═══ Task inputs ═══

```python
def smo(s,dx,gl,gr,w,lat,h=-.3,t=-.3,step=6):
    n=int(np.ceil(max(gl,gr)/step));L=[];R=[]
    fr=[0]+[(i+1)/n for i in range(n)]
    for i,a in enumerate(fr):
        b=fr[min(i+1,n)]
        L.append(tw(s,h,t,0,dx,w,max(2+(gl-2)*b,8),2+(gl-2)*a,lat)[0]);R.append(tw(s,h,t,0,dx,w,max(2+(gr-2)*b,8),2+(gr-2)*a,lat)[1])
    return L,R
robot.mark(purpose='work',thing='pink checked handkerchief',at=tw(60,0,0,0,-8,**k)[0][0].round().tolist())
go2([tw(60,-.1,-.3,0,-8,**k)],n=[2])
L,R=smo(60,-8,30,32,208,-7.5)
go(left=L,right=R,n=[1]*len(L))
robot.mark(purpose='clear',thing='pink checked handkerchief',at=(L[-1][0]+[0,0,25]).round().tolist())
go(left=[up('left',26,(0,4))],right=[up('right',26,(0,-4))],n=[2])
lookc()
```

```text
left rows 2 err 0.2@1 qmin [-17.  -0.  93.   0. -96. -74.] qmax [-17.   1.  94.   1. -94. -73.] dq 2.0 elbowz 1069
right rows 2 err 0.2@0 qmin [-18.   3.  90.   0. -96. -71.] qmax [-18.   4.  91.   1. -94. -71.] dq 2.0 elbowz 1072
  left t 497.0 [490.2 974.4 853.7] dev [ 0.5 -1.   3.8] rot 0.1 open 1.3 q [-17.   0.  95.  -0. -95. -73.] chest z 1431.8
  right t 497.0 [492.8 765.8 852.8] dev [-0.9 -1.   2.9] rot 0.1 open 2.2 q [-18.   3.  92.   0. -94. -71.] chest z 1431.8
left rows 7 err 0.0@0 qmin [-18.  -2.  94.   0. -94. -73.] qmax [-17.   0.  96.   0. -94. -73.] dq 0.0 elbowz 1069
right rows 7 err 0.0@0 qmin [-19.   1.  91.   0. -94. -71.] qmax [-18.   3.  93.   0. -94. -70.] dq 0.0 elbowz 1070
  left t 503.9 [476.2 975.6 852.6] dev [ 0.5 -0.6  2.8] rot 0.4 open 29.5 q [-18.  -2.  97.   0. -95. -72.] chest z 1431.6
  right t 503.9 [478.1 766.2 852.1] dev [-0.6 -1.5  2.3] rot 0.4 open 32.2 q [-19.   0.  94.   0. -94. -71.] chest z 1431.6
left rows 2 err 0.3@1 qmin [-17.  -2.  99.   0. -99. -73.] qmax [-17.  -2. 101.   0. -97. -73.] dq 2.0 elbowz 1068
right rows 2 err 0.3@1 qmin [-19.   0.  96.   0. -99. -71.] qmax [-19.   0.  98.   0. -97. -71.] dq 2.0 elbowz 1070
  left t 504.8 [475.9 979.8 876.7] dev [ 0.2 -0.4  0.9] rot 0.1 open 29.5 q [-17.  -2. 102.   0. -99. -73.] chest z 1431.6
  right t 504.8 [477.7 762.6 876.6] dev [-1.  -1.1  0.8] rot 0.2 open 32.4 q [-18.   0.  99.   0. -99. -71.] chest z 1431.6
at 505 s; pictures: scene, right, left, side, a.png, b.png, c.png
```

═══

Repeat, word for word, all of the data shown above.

```python
def smo(s,dx,gl,gr,w,lat,h=-.3,t=-.3,step=6):
    n=int(np.ceil(max(gl,gr)/step));L=[];R=[]
    fr=[0]+[(i+1)/n for i in range(n)]
    for i,a in enumerate(fr):
        b=fr[min(i+1,n)]
        L.append(tw(s,h,t,0,dx,w,max(2+(gl-2)*b,8),2+(gl-2)*a,lat)[0]);R.append(tw(s,h,t,0,dx,w,max(2+(gr-2)*b,8),2+(gr-2)*a,lat)[1])
    return L,R
robot.mark(purpose='work',thing='pink checked handkerchief',at=tw(60,0,0,0,-8,**k)[0][0].round().tolist())
go2([tw(60,-.1,-.3,0,-8,**k)],n=[2])
L,R=smo(60,-8,30,32,208,-7.5)
go(left=L,right=R,n=[1]*len(L))
robot.mark(purpose='clear',thing='pink checked handkerchief',at=(L[-1][0]+[0,0,25]).round().tolist())
go(left=[up('left',26,(0,4))],right=[up('right',26,(0,-4))],n=[2])
lookc()
```

```text
left rows 2 err 0.2@1 qmin [-17.  -0.  93.   0. -96. -74.] qmax [-17.   1.  94.   1. -94. -73.] dq 2.0 elbowz 1069
right rows 2 err 0.2@0 qmin [-18.   3.  90.   0. -96. -71.] qmax [-18.   4.  91.   1. -94. -71.] dq 2.0 elbowz 1072
  left t 497.0 [490.2 974.4 853.7] dev [ 0.5 -1.   3.8] rot 0.1 open 1.3 q [-17.   0.  95.  -0. -95. -73.] chest z 1431.8
  right t 497.0 [492.8 765.8 852.8] dev [-0.9 -1.   2.9] rot 0.1 open 2.2 q [-18.   3.  92.   0. -94. -71.] chest z 1431.8
left rows 7 err 0.0@0 qmin [-18.  -2.  94.   0. -94. -73.] qmax [-17.   0.  96.   0. -94. -73.] dq 0.0 elbowz 1069
right rows 7 err 0.0@0 qmin [-19.   1.  91.   0. -94. -71.] qmax [-18.   3.  93.   0. -94. -70.] dq 0.0 elbowz 1070
  left t 503.9 [476.2 975.6 852.6] dev [ 0.5 -0.6  2.8] rot 0.4 open 29.5 q [-18.  -2.  97.   0. -95. -72.] chest z 1431.6
  right t 503.9 [478.1 766.2 852.1] dev [-0.6 -1.5  2.3] rot 0.4 open 32.2 q [-19.   0.  94.   0. -94. -71.] chest z 1431.6
left rows 2 err 0.3@1 qmin [-17.  -2.  99.   0. -99. -73.] qmax [-17.  -2. 101.   0. -97. -73.] dq 2.0 elbowz 1068
right rows 2 err 0.3@1 qmin [-19.   0.  96.   0. -99. -71.] qmax [-19.   0.  98.   0. -97. -71.] dq 2.0 elbowz 1070
  left t 504.8 [475.9 979.8 876.7] dev [ 0.2 -0.4  0.9] rot 0.1 open 29.5 q [-17.  -2. 102.   0. -99. -73.] chest z 1431.6
  right t 504.8 [477.7 762.6 876.6] dev [-1.  -1.1  0.8] rot 0.2 open 32.4 q [-18.   0.  99.   0. -99. -71.] chest z 1431.6
at 505 s; pictures: scene, right, left, side, a.png, b.png, c.png
```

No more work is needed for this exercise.